There are, however, already shades of 1953, when Australia went into the Test without a slow bowler, relying on Bill Johnston’s left-arm variations, and England chose two, local boys Jim Laker and Tony Lock. When chunks flew from the pitch’s crust during Alec Bedser’s first over, Lindsay Hassett walked up the pitch to confide to his partner Arthur Morris. ‘I can see who this pitch has been prepared for,’ he griped. But by then it was too late. Without a specialist spinner, Australia were unable to retard England’s fourth-innings chase, and England won their first Ashes series in 20 years.

Which is not to say that I forsee a repeat of these events, although the parallels are instructive, and complaints about the pitch, such as those of my esteemed colleague Scyld Berry in today’s Daily Telegraph, are misplaced. Both teams have stared long and hard at this surface. It was open to both to choose an XI to suit the conditions; Ricky Ponting could very easily have won the toss and batted, in which case I fancy Australia would have batted far better than England.
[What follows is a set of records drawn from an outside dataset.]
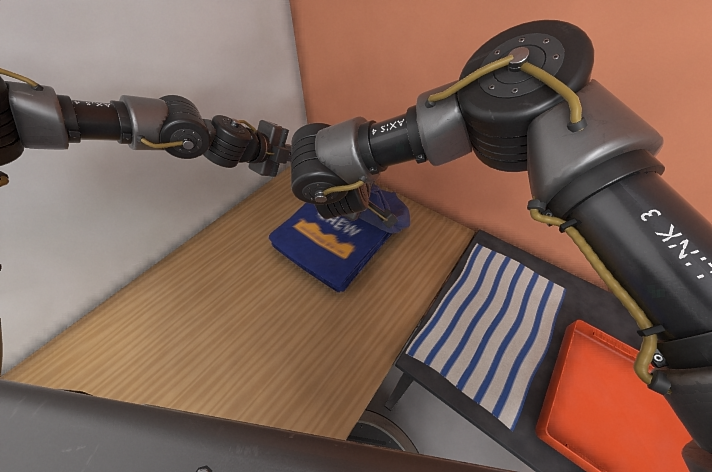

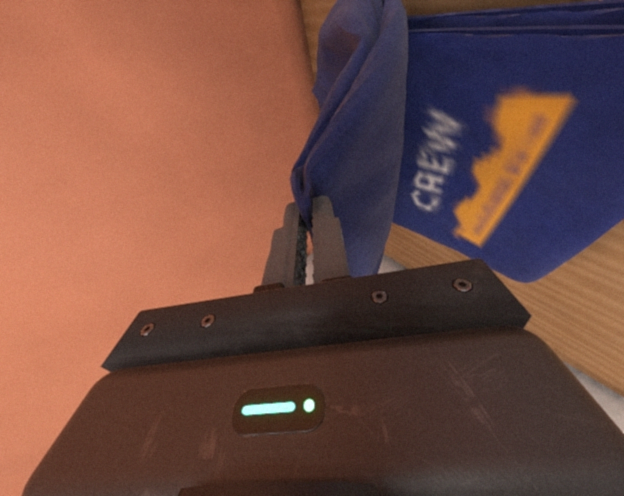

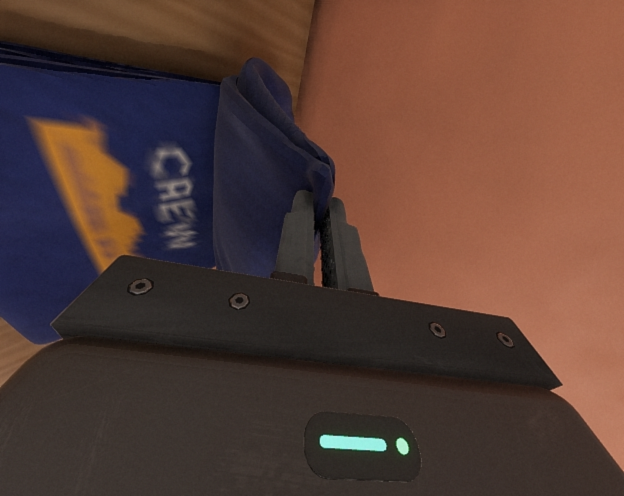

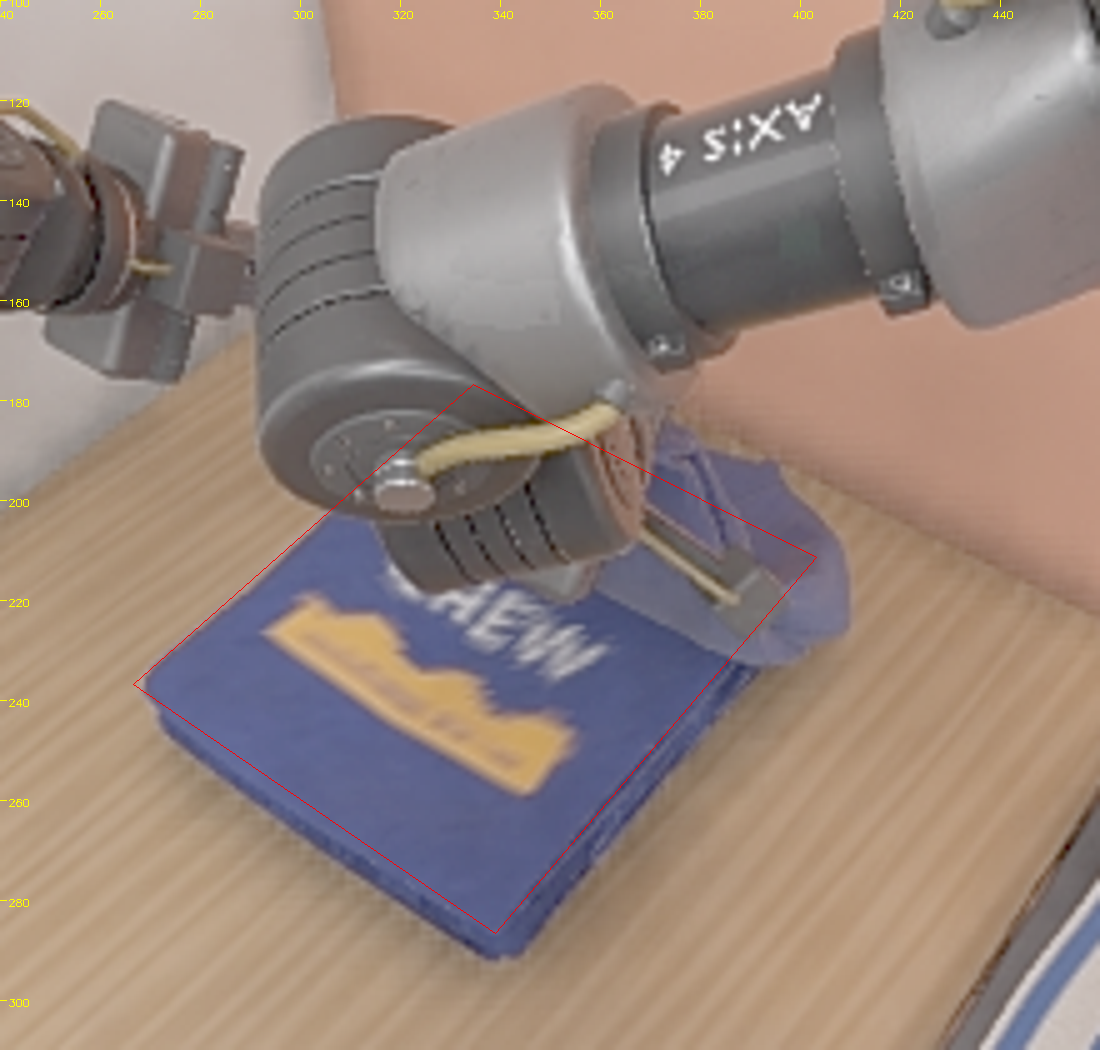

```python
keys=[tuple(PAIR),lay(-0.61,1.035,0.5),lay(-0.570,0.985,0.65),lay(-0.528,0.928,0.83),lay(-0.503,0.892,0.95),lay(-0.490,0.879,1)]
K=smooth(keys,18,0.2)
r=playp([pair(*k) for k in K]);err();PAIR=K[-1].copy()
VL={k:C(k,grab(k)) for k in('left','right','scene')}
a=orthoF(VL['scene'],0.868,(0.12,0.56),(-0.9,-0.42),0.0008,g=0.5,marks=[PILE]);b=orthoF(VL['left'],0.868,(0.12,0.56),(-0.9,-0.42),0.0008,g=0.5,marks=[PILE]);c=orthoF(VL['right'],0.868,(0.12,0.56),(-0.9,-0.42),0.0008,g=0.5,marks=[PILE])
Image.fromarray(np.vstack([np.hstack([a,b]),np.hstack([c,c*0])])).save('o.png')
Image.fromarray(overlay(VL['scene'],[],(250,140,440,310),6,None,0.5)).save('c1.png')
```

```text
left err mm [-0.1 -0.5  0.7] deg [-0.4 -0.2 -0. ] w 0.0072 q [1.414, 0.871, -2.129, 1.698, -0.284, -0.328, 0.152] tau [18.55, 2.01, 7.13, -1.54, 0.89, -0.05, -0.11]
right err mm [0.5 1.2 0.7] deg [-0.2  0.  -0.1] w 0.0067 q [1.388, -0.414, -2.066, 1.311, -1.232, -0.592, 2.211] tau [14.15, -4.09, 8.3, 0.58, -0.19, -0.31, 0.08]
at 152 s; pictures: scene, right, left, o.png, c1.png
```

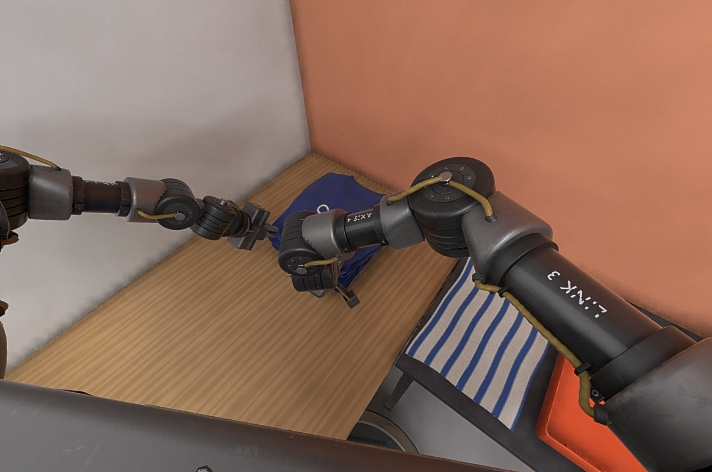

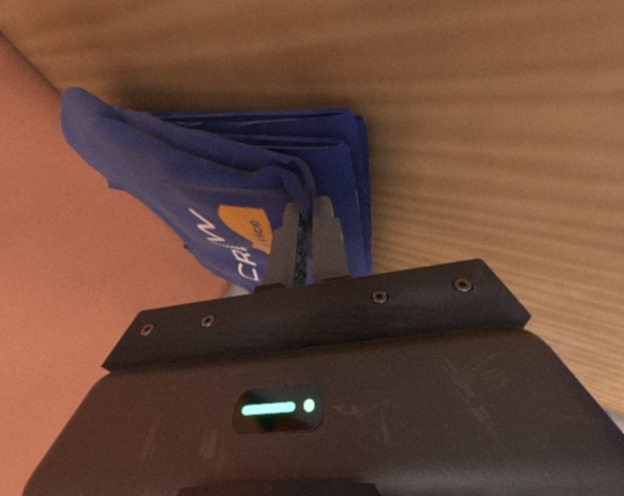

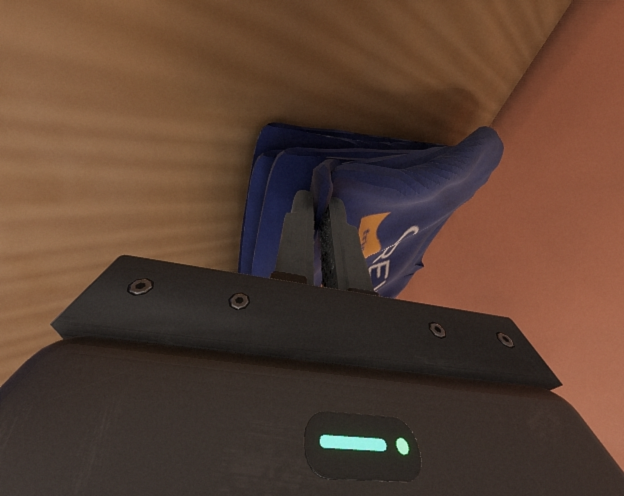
Scyld seems to allege some sort of deliberate malpractice: ‘It is an abuse of the spirit of the game to tailor a pitch quite so blatantly.’ But had the pitch been prepared according to some secret administrative fiat, one would have expected Panesar’s inclusion alongside Swann. Scyld’s theory depends, then, on believing that ECB are capable of cocking up even a conspiracy.

Hmmm, on the other hand…..

Posted in The Ashes 2009 | 5 Comments »



5 Responses to “Shades of 1953”

  1.   Tony C says:

    Gideon, your comments hold even more pertinence now.

  2.   Sriram Dayanand says:

    Before a ball was bowled, Warney expressed his incredulousness about not picking a spinner after having had a look at the track.

    Or did Punter really think he was going to go with North’s tweakers in order to get Clark into the attack?

    Clark made sense at Headingly but really, if there was one track to pick Hauritz after a look at it, this was the one.

    Strange….

  3.   Paddy Briggs says:

    The ECB couldn’t cook a pre-prepared Marks and Spencer £10 for two meal (including wine) without cocking it up and driving us to the Kebab shop.

  4.   sahildutta says:

    If anything, this pitch has exposed the ‘golden age of batting’.

    Mentally and technically the batters on both sides have been unable to cope with a wicket that has so far been nothing more than lively.

  5.   Valerio says:

    The omission of Hauritz was extraordinary. All the talk of the pitch being difficult as well is a joke. Cricket needs more surfaces like this, it makes for interesting cricket.